Enfin, comment ne pas soulever la question de la concentration des médias de communication entre les mains des plus puissants. Ne disposent-ils pas du pouvoir de transformer la vérité en mensonge et le mensonge en vérité? Ils peuvent convertir un saint en diable et un diable en saint. Ils ont finalement le dernier mot pour décider de ce qui est bien et de ce qui est mal. La morale est entre leurs mains. Les consommateurs de ces médias n’ont d’autres références que ce que l’on veut bien leur dire.
Voilà bien rapidement des questions qui ne peuvent échapper à celui qui se présente comme le représentant de Jésus de Nazareth dans le temps présent. Sa mission n’est-elle pas de prendre, avec la liberté évangélique, la parole au nom de ces centaines de millions de personnes qui souffrent les effets désastreux de systèmes qui les maintiennent dans la dépendance, la tromperie et le sous développement? Si les mots justice, vérité et paix ont un sens c’est bien lorsqu’on les rend accessibles à tous les humains de la terre et non pas à une élite qui en déforme inévitablement leur sens évangélique. Qui, mieux que le représentant de la catholicité, peut porter ce message de l’universalité des droits? Et pourtant !

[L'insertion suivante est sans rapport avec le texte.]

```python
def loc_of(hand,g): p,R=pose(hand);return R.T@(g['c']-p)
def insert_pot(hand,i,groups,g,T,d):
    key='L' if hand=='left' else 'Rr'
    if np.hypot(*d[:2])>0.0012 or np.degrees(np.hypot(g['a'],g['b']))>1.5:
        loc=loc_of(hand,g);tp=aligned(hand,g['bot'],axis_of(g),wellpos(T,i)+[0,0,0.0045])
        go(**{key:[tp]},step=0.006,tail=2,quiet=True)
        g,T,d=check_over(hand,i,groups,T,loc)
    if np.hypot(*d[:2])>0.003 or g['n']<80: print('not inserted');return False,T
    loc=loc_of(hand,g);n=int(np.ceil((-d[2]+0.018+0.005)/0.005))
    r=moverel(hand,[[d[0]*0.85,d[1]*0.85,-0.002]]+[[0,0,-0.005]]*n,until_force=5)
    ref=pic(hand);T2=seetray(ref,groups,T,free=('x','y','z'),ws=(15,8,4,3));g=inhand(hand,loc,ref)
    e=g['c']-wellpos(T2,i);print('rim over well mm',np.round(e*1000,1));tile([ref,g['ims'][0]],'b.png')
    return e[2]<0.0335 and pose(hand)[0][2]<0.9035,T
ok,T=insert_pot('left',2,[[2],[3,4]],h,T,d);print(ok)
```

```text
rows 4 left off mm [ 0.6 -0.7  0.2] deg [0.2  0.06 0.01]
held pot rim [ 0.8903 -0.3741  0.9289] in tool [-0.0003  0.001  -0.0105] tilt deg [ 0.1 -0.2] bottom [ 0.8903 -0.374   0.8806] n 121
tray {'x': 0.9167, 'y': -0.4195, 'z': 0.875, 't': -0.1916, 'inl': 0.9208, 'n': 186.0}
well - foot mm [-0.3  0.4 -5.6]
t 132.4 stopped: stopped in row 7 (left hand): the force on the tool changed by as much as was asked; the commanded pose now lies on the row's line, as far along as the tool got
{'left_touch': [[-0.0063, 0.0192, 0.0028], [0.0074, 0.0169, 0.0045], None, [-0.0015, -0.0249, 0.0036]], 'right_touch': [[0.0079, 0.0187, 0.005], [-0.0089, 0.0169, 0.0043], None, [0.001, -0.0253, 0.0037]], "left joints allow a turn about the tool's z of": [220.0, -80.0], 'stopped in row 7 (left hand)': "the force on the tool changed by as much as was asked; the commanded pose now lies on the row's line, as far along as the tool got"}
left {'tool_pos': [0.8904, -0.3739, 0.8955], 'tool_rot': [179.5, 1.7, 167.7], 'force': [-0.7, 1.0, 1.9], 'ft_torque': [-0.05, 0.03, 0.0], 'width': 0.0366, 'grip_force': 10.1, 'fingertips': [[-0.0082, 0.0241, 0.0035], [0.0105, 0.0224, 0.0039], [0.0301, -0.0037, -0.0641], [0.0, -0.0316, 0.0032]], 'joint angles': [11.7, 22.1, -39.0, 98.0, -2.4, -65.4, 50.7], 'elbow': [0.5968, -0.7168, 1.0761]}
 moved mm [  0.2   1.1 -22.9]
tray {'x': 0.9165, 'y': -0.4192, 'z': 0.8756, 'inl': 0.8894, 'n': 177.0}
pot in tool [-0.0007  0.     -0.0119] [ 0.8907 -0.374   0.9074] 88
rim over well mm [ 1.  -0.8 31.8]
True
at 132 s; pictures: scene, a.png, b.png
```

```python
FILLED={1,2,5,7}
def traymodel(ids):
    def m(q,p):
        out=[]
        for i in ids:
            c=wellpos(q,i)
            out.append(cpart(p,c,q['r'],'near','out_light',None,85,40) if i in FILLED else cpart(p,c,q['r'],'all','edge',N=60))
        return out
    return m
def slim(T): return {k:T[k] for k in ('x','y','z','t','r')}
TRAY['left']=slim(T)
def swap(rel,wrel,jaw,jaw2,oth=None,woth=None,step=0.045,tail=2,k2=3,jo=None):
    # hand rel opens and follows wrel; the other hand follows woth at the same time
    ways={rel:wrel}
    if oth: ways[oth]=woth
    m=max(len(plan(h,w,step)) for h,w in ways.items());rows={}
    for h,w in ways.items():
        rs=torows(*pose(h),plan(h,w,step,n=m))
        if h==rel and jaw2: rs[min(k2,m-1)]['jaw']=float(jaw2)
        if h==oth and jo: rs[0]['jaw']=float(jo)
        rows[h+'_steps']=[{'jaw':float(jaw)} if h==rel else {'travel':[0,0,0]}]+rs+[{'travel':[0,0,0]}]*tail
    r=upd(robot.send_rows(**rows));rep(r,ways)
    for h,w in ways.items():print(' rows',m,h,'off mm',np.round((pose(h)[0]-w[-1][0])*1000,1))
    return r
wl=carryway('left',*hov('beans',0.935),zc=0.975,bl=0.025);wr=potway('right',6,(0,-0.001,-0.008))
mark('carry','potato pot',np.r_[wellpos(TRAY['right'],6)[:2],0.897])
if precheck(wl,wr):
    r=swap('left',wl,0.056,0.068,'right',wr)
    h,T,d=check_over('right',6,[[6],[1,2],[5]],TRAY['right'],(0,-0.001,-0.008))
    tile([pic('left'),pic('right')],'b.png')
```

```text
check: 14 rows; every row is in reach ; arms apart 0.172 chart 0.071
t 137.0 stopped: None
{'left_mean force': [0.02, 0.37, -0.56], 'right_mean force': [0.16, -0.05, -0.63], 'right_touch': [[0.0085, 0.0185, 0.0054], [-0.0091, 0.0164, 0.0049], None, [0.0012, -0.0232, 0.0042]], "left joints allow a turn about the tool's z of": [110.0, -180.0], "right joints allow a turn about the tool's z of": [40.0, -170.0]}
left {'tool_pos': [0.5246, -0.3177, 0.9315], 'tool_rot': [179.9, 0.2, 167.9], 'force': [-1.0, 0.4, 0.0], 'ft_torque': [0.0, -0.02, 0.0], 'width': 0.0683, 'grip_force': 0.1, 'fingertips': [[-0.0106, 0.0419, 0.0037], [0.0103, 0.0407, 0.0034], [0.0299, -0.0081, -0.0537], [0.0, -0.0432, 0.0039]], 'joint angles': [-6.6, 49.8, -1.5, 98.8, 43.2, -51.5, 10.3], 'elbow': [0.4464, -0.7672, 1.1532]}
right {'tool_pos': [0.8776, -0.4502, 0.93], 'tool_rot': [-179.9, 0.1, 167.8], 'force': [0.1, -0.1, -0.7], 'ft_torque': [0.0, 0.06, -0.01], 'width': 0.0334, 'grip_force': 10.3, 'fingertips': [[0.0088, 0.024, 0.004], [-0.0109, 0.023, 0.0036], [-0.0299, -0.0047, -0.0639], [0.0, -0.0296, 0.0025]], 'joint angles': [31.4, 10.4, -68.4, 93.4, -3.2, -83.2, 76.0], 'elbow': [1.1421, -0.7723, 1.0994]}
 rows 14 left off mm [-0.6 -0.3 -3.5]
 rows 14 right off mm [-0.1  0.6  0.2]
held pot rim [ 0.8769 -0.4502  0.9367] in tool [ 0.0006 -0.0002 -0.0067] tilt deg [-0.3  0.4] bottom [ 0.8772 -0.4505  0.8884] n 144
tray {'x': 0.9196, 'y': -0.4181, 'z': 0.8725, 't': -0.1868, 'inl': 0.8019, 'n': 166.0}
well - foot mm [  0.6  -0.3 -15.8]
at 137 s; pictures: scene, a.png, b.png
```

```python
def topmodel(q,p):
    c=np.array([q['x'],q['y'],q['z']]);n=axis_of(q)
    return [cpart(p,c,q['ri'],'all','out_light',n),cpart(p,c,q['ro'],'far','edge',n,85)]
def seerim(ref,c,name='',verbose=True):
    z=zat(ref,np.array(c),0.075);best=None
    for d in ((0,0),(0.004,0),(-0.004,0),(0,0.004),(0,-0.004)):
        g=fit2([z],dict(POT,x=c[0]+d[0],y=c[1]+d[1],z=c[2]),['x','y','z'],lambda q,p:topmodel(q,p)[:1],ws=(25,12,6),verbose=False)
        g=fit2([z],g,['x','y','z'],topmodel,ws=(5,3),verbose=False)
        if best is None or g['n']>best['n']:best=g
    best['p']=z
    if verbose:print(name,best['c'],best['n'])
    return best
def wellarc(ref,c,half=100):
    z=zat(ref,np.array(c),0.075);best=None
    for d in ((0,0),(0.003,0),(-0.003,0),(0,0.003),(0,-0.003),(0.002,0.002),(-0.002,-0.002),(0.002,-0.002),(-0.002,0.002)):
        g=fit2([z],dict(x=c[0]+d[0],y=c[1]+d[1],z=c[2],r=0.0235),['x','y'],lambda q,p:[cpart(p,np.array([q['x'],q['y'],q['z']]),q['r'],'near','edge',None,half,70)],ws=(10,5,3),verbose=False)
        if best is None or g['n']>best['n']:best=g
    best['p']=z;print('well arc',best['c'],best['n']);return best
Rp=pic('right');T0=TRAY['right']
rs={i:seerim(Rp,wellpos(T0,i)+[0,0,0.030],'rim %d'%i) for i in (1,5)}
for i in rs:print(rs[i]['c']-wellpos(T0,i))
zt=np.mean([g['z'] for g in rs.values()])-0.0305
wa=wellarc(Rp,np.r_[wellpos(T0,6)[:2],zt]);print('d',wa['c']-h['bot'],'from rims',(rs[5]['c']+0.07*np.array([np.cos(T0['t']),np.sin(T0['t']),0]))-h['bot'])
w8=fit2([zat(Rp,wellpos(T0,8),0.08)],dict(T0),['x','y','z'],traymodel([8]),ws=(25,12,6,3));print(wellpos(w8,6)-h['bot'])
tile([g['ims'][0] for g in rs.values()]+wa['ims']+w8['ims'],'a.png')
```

En ce troisième jour de l’arrivée de Benoît XVI les problèmes qui retiennent particulièrement son attention ne sont pas tellement ceux mentionnés plus haut mais ceux reliés à l’Institution ecclésiale. La question de la sexualité chez les prêtres et celle de la morale institutionnelle occupent une place importante. S’il parle du terrorisme il se garde bien de parler du terrorisme d’État. Ça pourrait déplaire à son celui qui lui a réservé un accueil aussi chaleureux. Il invite évidemment à résoudre les problèmes par voie diplomatique, mais son appel n’indispose pas ses hôtes qui comprennent cet appel comme une invitation aux terroristes d’abandonner leurs armes.
En somme une mise en scène qui a discrètement écarté les contestataires pour ne laisser apparaître que la grande harmonie d’une famille unie par la pensée, la foi et l’action. Le Vatican y était, mais l’Église, portée par le Christ et son Esprit, poursuivait sa route au milieu des pauvres et déshérités de la terre à la manière d’un ferment dans la pâte.